Optimal-speed unitary quantum time evolutions and propagation of light with maximal degree of coherence

It is recognized that Grover arrived at his original quantum search algorithm inspired by his comprehension of the interference of classical waves originating from an array of antennas. It is also known that quantum-mechanical characterization of electromagnetic radiation is isomorphic to the treatment of the orientation of a spin-$1/2$ particle. In this paper, motivated by Grover's original intuition and starting from this mathematical equivalence, we present a quantitative link between the geometry of time-independent optimal-speed Hamiltonian evolutions on the Bloch sphere and the geometry of intensity-preserving propagation of light with maximal degree of coherence on the Poincaré sphere.

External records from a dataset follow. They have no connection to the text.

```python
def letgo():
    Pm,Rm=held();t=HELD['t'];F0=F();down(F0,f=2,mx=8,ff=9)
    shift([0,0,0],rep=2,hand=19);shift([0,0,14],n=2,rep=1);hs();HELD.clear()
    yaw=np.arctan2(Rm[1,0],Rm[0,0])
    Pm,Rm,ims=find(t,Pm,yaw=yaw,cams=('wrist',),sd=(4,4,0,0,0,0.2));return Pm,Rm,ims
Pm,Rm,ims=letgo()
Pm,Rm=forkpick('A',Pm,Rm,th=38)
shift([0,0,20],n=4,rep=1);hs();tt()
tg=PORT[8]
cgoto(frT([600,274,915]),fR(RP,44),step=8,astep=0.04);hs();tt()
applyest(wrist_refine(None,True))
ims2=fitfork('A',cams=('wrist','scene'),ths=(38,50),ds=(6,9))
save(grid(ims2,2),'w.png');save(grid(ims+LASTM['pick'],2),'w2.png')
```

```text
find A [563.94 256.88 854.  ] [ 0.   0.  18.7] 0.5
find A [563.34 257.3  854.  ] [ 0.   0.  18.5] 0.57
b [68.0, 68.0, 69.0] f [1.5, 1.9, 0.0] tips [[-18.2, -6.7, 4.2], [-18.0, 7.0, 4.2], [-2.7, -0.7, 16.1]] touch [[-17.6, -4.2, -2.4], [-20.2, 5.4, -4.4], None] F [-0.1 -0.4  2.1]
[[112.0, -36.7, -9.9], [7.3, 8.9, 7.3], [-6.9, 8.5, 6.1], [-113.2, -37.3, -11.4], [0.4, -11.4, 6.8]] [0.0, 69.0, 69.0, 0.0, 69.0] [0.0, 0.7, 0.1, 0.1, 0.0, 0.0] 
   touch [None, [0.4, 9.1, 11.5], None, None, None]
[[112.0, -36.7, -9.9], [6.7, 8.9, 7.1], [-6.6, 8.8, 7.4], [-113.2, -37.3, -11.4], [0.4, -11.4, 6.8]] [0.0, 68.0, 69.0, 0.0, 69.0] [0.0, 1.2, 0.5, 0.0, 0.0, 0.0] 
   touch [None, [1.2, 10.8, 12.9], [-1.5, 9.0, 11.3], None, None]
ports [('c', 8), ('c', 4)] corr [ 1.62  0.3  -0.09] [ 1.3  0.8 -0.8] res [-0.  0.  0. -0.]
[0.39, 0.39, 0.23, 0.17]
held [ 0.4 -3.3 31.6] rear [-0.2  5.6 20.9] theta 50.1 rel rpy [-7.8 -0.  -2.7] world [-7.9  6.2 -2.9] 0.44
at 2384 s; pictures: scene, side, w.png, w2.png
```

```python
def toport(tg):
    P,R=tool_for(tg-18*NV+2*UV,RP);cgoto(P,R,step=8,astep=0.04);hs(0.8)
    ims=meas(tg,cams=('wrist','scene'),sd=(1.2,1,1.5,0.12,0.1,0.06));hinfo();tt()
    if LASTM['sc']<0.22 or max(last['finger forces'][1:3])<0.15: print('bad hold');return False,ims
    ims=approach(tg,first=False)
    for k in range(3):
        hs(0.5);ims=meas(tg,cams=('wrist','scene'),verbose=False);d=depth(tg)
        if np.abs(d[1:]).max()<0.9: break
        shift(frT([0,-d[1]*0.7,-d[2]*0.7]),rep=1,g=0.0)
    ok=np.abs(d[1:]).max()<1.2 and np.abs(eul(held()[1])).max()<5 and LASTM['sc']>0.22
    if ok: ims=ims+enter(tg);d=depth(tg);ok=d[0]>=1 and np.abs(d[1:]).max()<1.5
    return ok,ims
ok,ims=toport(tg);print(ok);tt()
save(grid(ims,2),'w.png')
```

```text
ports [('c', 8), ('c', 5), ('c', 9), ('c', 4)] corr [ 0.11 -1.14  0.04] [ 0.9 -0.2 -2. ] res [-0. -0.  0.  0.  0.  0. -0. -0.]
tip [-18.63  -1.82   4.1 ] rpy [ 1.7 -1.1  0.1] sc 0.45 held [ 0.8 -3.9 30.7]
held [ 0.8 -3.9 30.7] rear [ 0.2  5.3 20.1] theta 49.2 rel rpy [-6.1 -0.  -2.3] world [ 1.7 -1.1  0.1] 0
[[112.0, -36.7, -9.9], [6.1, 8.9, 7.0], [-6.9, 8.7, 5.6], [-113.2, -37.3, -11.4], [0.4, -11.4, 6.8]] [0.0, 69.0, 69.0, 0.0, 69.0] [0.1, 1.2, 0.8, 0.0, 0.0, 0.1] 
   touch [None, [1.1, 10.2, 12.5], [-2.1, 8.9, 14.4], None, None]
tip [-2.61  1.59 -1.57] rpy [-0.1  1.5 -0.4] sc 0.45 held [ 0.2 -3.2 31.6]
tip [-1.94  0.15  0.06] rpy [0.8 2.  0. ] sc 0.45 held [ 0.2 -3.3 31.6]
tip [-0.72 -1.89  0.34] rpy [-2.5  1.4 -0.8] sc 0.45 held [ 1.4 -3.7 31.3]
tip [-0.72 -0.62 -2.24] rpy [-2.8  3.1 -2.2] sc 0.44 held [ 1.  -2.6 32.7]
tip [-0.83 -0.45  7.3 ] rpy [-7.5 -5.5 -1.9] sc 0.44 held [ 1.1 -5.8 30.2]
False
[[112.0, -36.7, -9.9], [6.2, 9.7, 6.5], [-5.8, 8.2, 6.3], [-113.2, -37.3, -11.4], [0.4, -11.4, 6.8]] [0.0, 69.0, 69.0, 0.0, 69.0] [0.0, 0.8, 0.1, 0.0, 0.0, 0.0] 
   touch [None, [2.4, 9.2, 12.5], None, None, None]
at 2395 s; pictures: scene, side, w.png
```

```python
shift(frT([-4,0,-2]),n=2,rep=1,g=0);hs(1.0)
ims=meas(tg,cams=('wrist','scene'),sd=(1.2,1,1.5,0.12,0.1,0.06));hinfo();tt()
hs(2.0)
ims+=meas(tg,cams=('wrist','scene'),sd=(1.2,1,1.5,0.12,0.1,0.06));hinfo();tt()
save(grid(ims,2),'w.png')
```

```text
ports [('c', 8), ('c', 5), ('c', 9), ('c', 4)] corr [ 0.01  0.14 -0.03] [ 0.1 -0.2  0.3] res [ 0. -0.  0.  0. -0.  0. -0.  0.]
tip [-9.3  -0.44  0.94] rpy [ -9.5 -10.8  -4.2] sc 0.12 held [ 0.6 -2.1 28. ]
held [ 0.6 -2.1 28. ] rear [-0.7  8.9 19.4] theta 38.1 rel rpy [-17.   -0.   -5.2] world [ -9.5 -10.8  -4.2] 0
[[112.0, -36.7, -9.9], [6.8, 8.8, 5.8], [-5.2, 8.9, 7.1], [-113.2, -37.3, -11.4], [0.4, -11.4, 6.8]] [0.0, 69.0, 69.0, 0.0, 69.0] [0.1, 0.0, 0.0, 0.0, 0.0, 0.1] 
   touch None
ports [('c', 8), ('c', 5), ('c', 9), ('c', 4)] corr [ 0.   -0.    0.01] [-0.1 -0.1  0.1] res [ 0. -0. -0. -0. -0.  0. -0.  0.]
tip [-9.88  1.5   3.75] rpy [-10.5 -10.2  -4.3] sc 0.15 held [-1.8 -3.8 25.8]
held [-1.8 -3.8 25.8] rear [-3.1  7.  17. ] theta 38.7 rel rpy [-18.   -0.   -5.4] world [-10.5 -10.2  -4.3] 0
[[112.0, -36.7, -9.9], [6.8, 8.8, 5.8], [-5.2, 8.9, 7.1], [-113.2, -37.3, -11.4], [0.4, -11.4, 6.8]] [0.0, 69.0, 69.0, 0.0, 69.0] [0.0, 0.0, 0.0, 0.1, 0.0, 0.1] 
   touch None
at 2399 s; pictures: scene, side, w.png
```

Finally, identifying interference as the fundamental physical ingredient underlying both physical phenomena, we propose that our work can provide in retrospect a quantitative geometric background underlying Grover's powerful intuition.

Figure 1

(a) The Bloch sphere for pure quantum states of a single qubit. A point $P=P\left(\theta \text{,}\phi \right)$ on the surface of the Bloch sphere is defined by the Bloch vector $\vec{r}\stackrel{\text{def}}{=}\left(r_x\text{,}{r}_y\text{,}{r}_z\right)=(rsin\theta cos\phi \text{,}rsin\theta sin\phi \text{,}rcos\theta )$ with $‖\vec{r}‖=1$. Mixed states are specified by $‖\vec{r}‖\le 1$, with the origin representing a maximally mixed state. The angles $\theta$ and $\phi$ are the polar and the azimuthal angles, respectively. (b) The Poincaré sphere of unit radius for the polarized state of a beam of light. A point $P=P\left(\beta \text{,}\chi \right)$ on the surface of the Poincaré sphere is defined by the vector $\vec{s}\stackrel{\text{def}}{=}\left(S_1\text{,}{S}_2\text{,}{S}_3\right)=(S_{0}cos2\beta cos2\chi \text{,}{S}_{0}cos2\beta sin2\chi \text{,}{S}_{0}sin2\beta )$ where $\vec{S}\stackrel{\text{def}}{=}\left(S_0\text{,}{S}_1\text{,}{S}_2\text{,}{S}_3\right)$ with $S_1^2+S_2^2+S_3^2=S_0^2\equiv 1$ is the Stokes vector specified by the four Stokes parameters $\left\{S_0\text{,}{S}_1\text{,}{S}_2\text{,}{S}_3\right\}$. The parameter $S_0$ denotes the total intensity of the beam, while the remaining three parameters $S_1, S_2$, and $S_3$ specify the polarization state of the beam. A partially polarized beam of light is specified by $S_0\le 1$, with the origin being a completely unpolarized beam. Finally, $\beta$ and $\chi$ are the ellipticity and the orientation angles, respectively.